Current organic coating systems designed for protective coatings applied in harsh environments, such as bridges, are typically comprised of a number of different coating layer, each providing a different set of properties. A basic system usually consists of three layers, which may include a zinc rich primer coat offering sacrificial protection, an intermediate coat and a final topcoat for environmental protection. Typical dry film thicknesses of these coats is around 50 to 150 µm for the primer and intermediate coat and 50 µm for the top coat. Recently it has been demonstrated that GNPs, both as prepared and chemically functionalised, when incorporated into an organic coating system or host matrix, provide via a highly tortuous path which acts to impede the movement of corrosive species towards the metal surface (Okafor et al[3) ) creating a passive corrosion protection mechanism. In support of this, previous work by Choi et al (4) has also shown that very small additions of GNPs decreased water vapour transmission rates indicating a barrier type property, while some authors Aneja et al(5) also report an electrochemical activity provided by graphene within coatings. The introduction of GNPsinto the intermediate coat has recently been demonstrated by AGM(6) to increase significantly the impedance of a protective coating system as measured by EIS when studied in conjunction with Neutral Salt Spray testing (ASTM B117). The intermediate epoxy was formulated as shown below in Table 1.

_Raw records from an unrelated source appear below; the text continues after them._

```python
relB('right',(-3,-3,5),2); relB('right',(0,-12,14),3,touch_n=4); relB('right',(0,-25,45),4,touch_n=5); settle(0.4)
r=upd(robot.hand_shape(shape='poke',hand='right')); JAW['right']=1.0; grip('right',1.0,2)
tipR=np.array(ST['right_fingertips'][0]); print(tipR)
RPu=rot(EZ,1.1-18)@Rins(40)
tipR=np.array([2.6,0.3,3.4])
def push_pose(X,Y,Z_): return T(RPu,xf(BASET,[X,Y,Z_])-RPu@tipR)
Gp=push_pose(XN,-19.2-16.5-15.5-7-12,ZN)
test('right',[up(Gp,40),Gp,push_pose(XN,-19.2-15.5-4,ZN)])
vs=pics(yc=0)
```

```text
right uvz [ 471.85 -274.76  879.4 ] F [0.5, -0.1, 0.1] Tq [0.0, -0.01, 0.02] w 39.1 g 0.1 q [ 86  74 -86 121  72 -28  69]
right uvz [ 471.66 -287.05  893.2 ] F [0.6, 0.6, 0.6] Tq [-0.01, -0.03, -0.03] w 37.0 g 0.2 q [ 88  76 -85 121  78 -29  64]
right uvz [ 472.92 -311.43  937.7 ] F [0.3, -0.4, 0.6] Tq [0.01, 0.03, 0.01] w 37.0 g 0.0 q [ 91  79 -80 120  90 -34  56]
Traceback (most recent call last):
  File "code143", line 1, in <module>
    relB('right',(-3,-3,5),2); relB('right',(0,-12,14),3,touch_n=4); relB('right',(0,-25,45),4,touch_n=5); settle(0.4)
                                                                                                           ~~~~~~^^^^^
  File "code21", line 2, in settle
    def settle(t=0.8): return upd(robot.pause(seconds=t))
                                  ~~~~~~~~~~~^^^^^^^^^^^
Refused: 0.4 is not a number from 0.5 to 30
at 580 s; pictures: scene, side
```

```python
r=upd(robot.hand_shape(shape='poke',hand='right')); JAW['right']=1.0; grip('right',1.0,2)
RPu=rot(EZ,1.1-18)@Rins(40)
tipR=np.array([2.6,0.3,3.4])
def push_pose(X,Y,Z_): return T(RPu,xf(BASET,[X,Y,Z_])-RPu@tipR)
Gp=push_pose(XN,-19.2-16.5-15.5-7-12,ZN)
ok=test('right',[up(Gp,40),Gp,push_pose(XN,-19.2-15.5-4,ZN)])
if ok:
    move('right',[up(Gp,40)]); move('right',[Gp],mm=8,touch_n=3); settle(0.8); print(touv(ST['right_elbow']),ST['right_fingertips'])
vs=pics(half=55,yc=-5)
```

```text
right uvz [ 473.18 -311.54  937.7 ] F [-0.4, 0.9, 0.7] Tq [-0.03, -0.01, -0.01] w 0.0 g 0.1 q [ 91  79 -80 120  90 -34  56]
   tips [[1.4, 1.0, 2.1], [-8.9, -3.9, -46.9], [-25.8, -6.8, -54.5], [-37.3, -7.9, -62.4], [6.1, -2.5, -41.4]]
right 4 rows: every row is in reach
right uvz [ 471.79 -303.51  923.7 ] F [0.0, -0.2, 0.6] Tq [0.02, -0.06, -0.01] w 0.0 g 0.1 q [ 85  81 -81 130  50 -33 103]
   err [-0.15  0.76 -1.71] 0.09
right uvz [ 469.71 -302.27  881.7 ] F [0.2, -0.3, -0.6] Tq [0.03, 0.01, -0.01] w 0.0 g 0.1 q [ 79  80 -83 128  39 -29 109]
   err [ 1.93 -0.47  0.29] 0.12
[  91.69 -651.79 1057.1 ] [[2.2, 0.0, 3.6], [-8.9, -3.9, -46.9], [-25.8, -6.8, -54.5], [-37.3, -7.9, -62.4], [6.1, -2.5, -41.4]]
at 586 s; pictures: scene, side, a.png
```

Three different GNP-containing variants of the control were prepared (D1-D3) using the same initial preparation route as for the epoxy prototype base, by substituting commercially available GNPcontaining dispersion additives (formulation component 10) for epoxy in the final step (formulation component 9). The GNP dispersion additives were effectively treated as masterbatches, and were added in varying amounts according to their graphene content and the final GNP content specified in the end coating (Table 1). The dispersion used in the preparation of D1 and D3 contained a reduced graphene oxide type GNPs (A-GNP10). The dispersions used in the preparation of D2 contained GNPs of a ‘crumpled sheet’ type morphology with a relatively low density and high surface area (A-GNP35). In addition, dispersion D3 based on A-GNP10 contained an active corrosion inhibitor.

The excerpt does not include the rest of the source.